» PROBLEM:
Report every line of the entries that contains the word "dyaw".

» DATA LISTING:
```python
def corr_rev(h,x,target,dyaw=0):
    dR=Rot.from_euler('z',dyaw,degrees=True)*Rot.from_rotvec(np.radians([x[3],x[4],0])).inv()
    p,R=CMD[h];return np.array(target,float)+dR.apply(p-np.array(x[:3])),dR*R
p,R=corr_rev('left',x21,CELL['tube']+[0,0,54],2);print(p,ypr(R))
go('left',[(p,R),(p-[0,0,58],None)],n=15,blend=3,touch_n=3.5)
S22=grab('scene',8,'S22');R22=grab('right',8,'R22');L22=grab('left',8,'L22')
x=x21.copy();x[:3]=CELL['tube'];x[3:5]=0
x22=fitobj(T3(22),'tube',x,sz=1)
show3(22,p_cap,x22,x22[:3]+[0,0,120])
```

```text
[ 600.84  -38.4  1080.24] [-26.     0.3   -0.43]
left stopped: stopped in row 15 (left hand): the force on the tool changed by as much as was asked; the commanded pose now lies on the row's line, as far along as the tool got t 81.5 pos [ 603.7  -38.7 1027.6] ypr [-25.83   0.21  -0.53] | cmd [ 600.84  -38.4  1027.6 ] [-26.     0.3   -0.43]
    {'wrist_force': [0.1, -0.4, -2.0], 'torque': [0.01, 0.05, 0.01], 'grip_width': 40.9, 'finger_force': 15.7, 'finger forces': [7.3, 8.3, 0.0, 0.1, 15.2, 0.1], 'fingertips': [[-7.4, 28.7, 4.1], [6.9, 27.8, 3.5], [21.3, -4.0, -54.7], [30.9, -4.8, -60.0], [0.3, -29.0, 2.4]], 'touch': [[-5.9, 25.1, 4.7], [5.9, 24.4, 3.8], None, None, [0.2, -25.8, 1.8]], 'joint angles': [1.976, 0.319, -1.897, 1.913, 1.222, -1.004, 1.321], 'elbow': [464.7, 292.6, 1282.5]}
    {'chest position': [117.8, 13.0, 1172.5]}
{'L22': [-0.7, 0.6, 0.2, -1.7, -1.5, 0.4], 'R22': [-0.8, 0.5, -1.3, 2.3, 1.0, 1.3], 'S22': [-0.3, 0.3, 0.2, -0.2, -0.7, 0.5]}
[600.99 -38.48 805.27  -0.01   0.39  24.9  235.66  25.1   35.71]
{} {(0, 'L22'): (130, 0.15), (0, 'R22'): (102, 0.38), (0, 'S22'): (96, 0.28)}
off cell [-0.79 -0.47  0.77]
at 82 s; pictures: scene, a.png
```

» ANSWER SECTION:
def corr_rev(h,x,target,dyaw=0):
    dR=Rot.from_euler('z',dyaw,degrees=True)*Rot.from_rotvec(np.radians([x[3],x[4],0])).inv()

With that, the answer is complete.